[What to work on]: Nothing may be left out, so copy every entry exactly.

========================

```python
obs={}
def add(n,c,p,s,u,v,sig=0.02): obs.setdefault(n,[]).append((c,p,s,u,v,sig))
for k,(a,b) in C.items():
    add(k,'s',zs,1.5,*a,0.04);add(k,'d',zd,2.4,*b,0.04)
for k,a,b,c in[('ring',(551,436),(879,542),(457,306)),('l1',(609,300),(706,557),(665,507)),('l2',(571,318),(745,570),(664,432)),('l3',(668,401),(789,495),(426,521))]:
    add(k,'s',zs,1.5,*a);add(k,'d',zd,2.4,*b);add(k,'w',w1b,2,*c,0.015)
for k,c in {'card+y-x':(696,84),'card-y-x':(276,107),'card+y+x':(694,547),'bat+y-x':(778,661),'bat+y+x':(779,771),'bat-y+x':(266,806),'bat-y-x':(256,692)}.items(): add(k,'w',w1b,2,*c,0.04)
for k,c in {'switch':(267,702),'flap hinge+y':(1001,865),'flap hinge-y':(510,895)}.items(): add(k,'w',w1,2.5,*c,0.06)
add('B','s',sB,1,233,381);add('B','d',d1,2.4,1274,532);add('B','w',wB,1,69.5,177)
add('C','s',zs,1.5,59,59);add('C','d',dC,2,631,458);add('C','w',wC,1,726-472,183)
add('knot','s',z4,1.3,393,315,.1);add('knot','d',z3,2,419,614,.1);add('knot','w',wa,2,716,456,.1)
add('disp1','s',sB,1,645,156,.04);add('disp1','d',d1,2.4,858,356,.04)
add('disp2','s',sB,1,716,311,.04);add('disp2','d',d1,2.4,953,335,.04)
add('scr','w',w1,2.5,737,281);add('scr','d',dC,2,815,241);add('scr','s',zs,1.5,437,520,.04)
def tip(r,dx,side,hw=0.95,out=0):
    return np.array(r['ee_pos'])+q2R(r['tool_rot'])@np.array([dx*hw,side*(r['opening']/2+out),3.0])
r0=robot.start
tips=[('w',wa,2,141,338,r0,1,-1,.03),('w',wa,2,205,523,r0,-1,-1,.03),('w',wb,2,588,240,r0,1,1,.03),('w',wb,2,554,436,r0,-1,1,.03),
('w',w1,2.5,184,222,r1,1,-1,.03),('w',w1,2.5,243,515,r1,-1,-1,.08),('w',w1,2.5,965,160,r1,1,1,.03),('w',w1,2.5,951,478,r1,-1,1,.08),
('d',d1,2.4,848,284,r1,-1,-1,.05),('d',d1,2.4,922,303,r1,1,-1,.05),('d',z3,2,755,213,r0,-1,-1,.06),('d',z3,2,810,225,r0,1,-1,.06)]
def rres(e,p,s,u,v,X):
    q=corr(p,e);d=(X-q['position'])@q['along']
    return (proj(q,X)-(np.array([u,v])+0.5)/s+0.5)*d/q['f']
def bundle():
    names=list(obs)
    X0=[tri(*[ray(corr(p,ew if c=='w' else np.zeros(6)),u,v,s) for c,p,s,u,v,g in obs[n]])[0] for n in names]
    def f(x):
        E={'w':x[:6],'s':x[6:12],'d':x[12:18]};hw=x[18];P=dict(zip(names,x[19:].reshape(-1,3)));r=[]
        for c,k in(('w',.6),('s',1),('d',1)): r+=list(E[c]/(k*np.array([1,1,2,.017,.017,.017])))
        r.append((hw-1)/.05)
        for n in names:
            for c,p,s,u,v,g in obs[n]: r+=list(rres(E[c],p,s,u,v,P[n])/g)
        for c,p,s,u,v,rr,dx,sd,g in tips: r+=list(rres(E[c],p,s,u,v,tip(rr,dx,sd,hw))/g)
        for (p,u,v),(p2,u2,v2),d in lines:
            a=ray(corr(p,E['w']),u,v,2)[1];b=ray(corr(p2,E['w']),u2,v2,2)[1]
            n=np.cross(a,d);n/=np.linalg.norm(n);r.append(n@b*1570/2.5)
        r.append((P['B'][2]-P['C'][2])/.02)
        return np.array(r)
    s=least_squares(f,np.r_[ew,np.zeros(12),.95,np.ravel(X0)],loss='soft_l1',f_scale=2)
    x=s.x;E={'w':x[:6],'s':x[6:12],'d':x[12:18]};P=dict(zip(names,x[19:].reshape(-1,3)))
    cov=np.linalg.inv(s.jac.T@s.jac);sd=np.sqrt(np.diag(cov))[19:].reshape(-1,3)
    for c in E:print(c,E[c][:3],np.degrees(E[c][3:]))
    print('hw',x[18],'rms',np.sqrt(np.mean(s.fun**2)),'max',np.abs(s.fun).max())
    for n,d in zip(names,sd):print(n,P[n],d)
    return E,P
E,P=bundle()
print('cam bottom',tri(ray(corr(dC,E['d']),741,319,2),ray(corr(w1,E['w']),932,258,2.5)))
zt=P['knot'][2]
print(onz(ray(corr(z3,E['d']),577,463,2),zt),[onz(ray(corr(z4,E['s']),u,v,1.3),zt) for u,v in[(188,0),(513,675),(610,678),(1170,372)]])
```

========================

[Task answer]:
```python
obs={}
def add(n,c,p,s,u,v,sig=0.02): obs.setdefault(n,[]).append((c,p,s,u,v,sig))
for k,(a,b) in C.items():
    add(k,'s',zs,1.5,*a,0.04);add(k,'d',zd,2.4,*b,0.04)
for k,a,b,c in[('ring',(551,436),(879,542),(457,306)),('l1',(609,300),(706,557),(665,507)),('l2',(571,318),(745,570),(664,432)),('l3',(668,401),(789,495),(426,521))]:
    add(k,'s',zs,1.5,*a);add(k,'d',zd,2.4,*b);add(k,'w',w1b,2,*c,0.015)
for k,c in {'card+y-x':(696,84),'card-y-x':(276,107),'card+y+x':(694,547),'bat+y-x':(778,661),'bat+y+x':(779,771),'bat-y+x':(266,806),'bat-y-x':(256,692)}.items(): add(k,'w',w1b,2,*c,0.04)
for k,c in {'switch':(267,702),'flap hinge+y':(1001,865),'flap hinge-y':(510,895)}.items(): add(k,'w',w1,2.5,*c,0.06)
add('B','s',sB,1,233,381);add('B','d',d1,2.4,1274,532);add('B','w',wB,1,69.5,177)
add('C','s',zs,1.5,59,59);add('C','d',dC,2,631,458);add('C','w',wC,1,726-472,183)
add('knot','s',z4,1.3,393,315,.1);add('knot','d',z3,2,419,614,.1);add('knot','w',wa,2,716,456,.1)
add('disp1','s',sB,1,645,156,.04);add('disp1','d',d1,2.4,858,356,.04)
add('disp2','s',sB,1,716,311,.04);add('disp2','d',d1,2.4,953,335,.04)
add('scr','w',w1,2.5,737,281);add('scr','d',dC,2,815,241);add('scr','s',zs,1.5,437,520,.04)
def tip(r,dx,side,hw=0.95,out=0):
    return np.array(r['ee_pos'])+q2R(r['tool_rot'])@np.array([dx*hw,side*(r['opening']/2+out),3.0])
r0=robot.start
tips=[('w',wa,2,141,338,r0,1,-1,.03),('w',wa,2,205,523,r0,-1,-1,.03),('w',wb,2,588,240,r0,1,1,.03),('w',wb,2,554,436,r0,-1,1,.03),
('w',w1,2.5,184,222,r1,1,-1,.03),('w',w1,2.5,243,515,r1,-1,-1,.08),('w',w1,2.5,965,160,r1,1,1,.03),('w',w1,2.5,951,478,r1,-1,1,.08),
('d',d1,2.4,848,284,r1,-1,-1,.05),('d',d1,2.4,922,303,r1,1,-1,.05),('d',z3,2,755,213,r0,-1,-1,.06),('d',z3,2,810,225,r0,1,-1,.06)]
def rres(e,p,s,u,v,X):
    q=corr(p,e);d=(X-q['position'])@q['along']
    return (proj(q,X)-(np.array([u,v])+0.5)/s+0.5)*d/q['f']
def bundle():
    names=list(obs)
    X0=[tri(*[ray(corr(p,ew if c=='w' else np.zeros(6)),u,v,s) for c,p,s,u,v,g in obs[n]])[0] for n in names]
    def f(x):
        E={'w':x[:6],'s':x[6:12],'d':x[12:18]};hw=x[18];P=dict(zip(names,x[19:].reshape(-1,3)));r=[]
        for c,k in(('w',.6),('s',1),('d',1)): r+=list(E[c]/(k*np.array([1,1,2,.017,.017,.017])))
        r.append((hw-1)/.05)
        for n in names:
            for c,p,s,u,v,g in obs[n]: r+=list(rres(E[c],p,s,u,v,P[n])/g)
        for c,p,s,u,v,rr,dx,sd,g in tips: r+=list(rres(E[c],p,s,u,v,tip(rr,dx,sd,hw))/g)
        for (p,u,v),(p2,u2,v2),d in lines:
            a=ray(corr(p,E['w']),u,v,2)[1];b=ray(corr(p2,E['w']),u2,v2,2)[1]
            n=np.cross(a,d);n/=np.linalg.norm(n);r.append(n@b*1570/2.5)
        r.append((P['B'][2]-P['C'][2])/.02)
        return np.array(r)
    s=least_squares(f,np.r_[ew,np.zeros(12),.95,np.ravel(X0)],loss='soft_l1',f_scale=2)
    x=s.x;E={'w':x[:6],'s':x[6:12],'d':x[12:18]};P=dict(zip(names,x[19:].reshape(-1,3)))
    cov=np.linalg.inv(s.jac.T@s.jac);sd=np.sqrt(np.diag(cov))[19:].reshape(-1,3)
    for c in E:print(c,E[c][:3],np.degrees(E[c][3:]))
    print('hw',x[18],'rms',np.sqrt(np.mean(s.fun**2)),'max',np.abs(s.fun).max())
    for n,d in zip(names,sd):print(n,P[n],d)
    return E,P
E,P=bundle()
print('cam bottom',tri(ray(corr(dC,E['d']),741,319,2),ray(corr(w1,E['w']),932,258,2.5)))
zt=P['knot'][2]
print(onz(ray(corr(z3,E['d']),577,463,2),zt),[onz(ray(corr(z4,E['s']),u,v,1.3),zt) for u,v in[(188,0),(513,675),(610,678),(1170,372)]])
```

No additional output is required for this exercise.